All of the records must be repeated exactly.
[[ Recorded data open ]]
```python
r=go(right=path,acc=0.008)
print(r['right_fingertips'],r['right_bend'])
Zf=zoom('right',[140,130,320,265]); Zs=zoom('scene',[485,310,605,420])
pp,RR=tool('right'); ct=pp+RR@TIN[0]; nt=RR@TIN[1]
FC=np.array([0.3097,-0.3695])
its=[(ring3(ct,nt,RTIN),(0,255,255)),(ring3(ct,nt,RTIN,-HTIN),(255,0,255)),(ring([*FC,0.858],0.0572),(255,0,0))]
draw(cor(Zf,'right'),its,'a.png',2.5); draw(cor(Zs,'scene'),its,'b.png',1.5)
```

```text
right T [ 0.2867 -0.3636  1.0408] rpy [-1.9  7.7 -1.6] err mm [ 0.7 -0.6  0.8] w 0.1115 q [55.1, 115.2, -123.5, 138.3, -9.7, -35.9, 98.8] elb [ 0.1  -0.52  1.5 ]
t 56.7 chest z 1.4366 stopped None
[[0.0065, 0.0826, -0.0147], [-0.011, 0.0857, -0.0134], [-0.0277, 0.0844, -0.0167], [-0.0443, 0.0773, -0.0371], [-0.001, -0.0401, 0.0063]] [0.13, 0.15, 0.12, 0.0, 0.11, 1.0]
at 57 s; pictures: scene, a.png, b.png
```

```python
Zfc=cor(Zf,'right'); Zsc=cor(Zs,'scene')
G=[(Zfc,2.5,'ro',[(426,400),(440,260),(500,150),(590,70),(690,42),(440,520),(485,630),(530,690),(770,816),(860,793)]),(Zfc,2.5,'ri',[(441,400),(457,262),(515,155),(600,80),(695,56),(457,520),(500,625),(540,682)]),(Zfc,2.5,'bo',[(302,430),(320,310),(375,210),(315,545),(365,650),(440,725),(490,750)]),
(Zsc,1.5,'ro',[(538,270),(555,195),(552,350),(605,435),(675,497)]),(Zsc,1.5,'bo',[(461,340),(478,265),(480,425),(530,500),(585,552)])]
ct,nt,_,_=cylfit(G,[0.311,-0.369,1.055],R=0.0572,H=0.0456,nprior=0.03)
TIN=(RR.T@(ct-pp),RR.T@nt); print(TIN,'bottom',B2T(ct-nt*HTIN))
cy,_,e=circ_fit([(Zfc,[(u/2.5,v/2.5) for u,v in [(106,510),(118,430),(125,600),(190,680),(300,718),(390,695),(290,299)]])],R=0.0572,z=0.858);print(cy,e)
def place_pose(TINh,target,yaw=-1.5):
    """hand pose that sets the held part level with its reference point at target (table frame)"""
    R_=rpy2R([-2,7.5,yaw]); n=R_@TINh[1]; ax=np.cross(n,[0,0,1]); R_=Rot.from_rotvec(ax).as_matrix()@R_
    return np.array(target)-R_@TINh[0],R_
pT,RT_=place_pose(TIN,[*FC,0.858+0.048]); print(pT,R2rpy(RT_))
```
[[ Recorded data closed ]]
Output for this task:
```python
r=go(right=path,acc=0.008)
print(r['right_fingertips'],r['right_bend'])
Zf=zoom('right',[140,130,320,265]); Zs=zoom('scene',[485,310,605,420])
pp,RR=tool('right'); ct=pp+RR@TIN[0]; nt=RR@TIN[1]
FC=np.array([0.3097,-0.3695])
its=[(ring3(ct,nt,RTIN),(0,255,255)),(ring3(ct,nt,RTIN,-HTIN),(255,0,255)),(ring([*FC,0.858],0.0572),(255,0,0))]
draw(cor(Zf,'right'),its,'a.png',2.5); draw(cor(Zs,'scene'),its,'b.png',1.5)
```

```text
right T [ 0.2867 -0.3636  1.0408] rpy [-1.9  7.7 -1.6] err mm [ 0.7 -0.6  0.8] w 0.1115 q [55.1, 115.2, -123.5, 138.3, -9.7, -35.9, 98.8] elb [ 0.1  -0.52  1.5 ]
t 56.7 chest z 1.4366 stopped None
[[0.0065, 0.0826, -0.0147], [-0.011, 0.0857, -0.0134], [-0.0277, 0.0844, -0.0167], [-0.0443, 0.0773, -0.0371], [-0.001, -0.0401, 0.0063]] [0.13, 0.15, 0.12, 0.0, 0.11, 1.0]
at 57 s; pictures: scene, a.png, b.png
```

```python
Zfc=cor(Zf,'right'); Zsc=cor(Zs,'scene')
G=[(Zfc,2.5,'ro',[(426,400),(440,260),(500,150),(590,70),(690,42),(440,520),(485,630),(530,690),(770,816),(860,793)]),(Zfc,2.5,'ri',[(441,400),(457,262),(515,155),(600,80),(695,56),(457,520),(500,625),(540,682)]),(Zfc,2.5,'bo',[(302,430),(320,310),(375,210),(315,545),(365,650),(440,725),(490,750)]),
(Zsc,1.5,'ro',[(538,270),(555,195),(552,350),(605,435),(675,497)]),(Zsc,1.5,'bo',[(461,340),(478,265),(480,425),(530,500),(585,552)])]
ct,nt,_,_=cylfit(G,[0.311,-0.369,1.055],R=0.0572,H=0.0456,nprior=0.03)
TIN=(RR.T@(ct-pp),RR.T@nt); print(TIN,'bottom',B2T(ct-nt*HTIN))
cy,_,e=circ_fit([(Zfc,[(u/2.5,v/2.5) for u,v in [(106,510),(118,430),(125,600),(190,680),(300,718),(390,695),(290,299)]])],R=0.0572,z=0.858);print(cy,e)
def place_pose(TINh,target,yaw=-1.5):
    """hand pose that sets the held part level with its reference point at target (table frame)"""
    R_=rpy2R([-2,7.5,yaw]); n=R_@TINh[1]; ax=np.cross(n,[0,0,1]); R_=Rot.from_rotvec(ax).as_matrix()@R_
    return np.array(target)-R_@TINh[0],R_
pT,RT_=place_pose(TIN,[*FC,0.858+0.048]); print(pT,R2rpy(RT_))
```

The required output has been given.